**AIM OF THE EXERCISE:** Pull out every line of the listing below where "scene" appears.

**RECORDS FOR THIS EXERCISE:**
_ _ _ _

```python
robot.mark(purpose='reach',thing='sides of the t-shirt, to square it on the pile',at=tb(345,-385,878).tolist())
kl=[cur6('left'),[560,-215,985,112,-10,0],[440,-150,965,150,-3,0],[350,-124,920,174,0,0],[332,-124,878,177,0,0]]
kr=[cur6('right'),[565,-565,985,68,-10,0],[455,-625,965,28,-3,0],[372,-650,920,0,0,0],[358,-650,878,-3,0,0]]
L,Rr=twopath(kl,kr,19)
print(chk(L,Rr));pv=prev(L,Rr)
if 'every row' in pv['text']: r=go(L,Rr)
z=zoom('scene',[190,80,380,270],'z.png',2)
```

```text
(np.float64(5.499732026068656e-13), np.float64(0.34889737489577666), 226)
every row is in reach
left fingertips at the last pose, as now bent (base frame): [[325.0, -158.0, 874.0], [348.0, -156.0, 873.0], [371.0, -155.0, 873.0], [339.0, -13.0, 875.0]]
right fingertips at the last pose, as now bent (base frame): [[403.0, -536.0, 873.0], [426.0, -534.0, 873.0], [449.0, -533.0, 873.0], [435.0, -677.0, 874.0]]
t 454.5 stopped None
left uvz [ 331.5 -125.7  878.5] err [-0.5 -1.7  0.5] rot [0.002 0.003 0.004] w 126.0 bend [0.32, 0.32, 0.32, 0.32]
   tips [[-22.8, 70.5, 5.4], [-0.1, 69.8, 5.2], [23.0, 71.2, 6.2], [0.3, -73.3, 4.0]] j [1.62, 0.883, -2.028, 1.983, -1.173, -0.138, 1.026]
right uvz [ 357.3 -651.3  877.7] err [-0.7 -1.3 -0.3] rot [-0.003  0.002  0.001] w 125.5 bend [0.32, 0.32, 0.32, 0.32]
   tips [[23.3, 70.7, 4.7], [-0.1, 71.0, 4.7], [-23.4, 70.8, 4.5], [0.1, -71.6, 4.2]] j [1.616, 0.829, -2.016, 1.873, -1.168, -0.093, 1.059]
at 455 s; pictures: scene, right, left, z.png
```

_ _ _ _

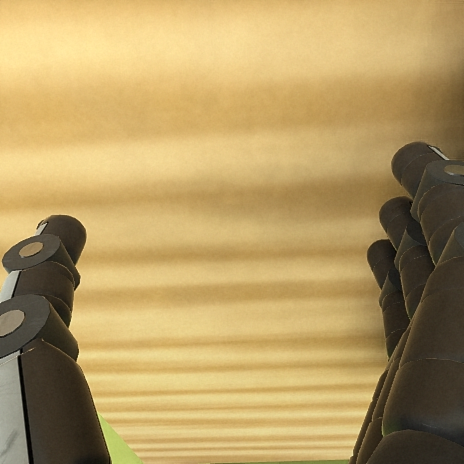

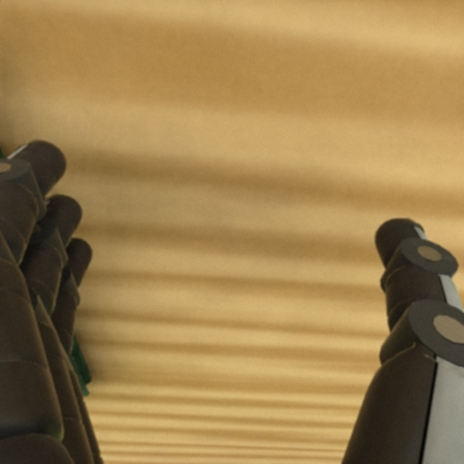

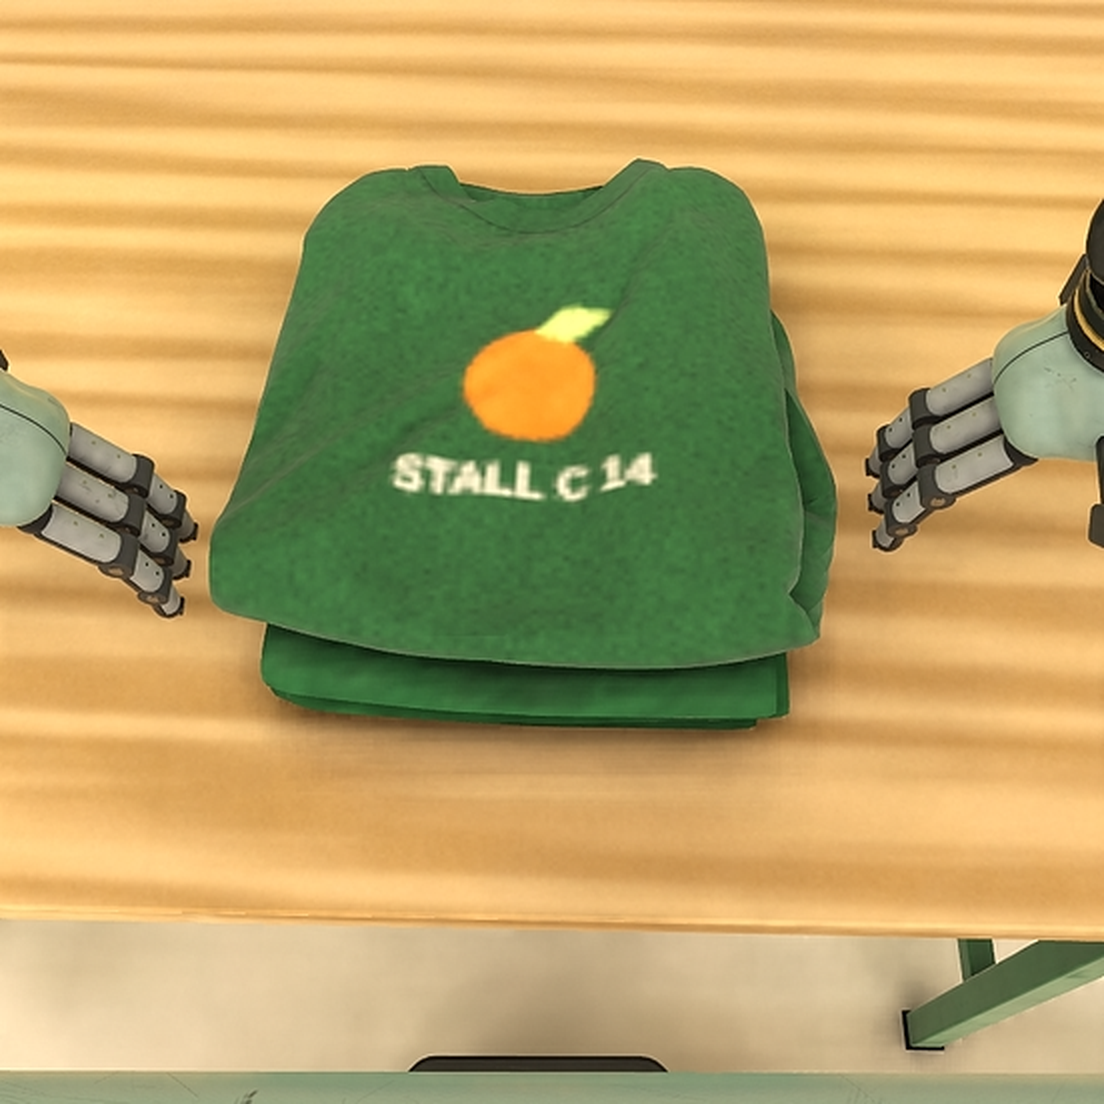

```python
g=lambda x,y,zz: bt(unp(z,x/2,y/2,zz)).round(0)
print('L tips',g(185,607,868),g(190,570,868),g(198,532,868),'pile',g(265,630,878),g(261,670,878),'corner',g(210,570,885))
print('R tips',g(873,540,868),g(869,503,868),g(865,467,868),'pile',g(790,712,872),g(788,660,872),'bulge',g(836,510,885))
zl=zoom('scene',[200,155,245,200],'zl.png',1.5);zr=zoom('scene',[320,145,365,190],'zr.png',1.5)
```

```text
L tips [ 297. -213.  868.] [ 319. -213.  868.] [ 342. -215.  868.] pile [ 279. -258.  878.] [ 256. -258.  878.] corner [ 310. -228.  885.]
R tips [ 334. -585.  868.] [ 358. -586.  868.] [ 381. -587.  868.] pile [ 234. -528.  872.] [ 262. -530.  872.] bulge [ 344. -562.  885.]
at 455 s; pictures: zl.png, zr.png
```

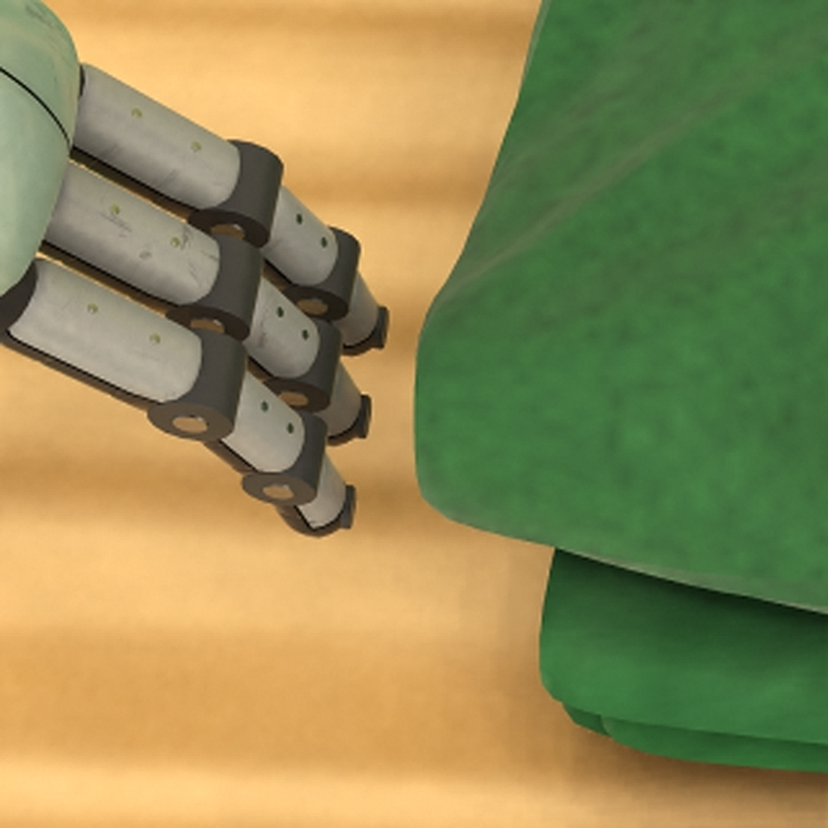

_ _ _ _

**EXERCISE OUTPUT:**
z=zoom('scene',[190,80,380,270],'z.png',2)
at 455 s; pictures: scene, right, left, z.png
zl=zoom('scene',[200,155,245,200],'zl.png',1.5);zr=zoom('scene',[320,145,365,190],'zr.png',1.5)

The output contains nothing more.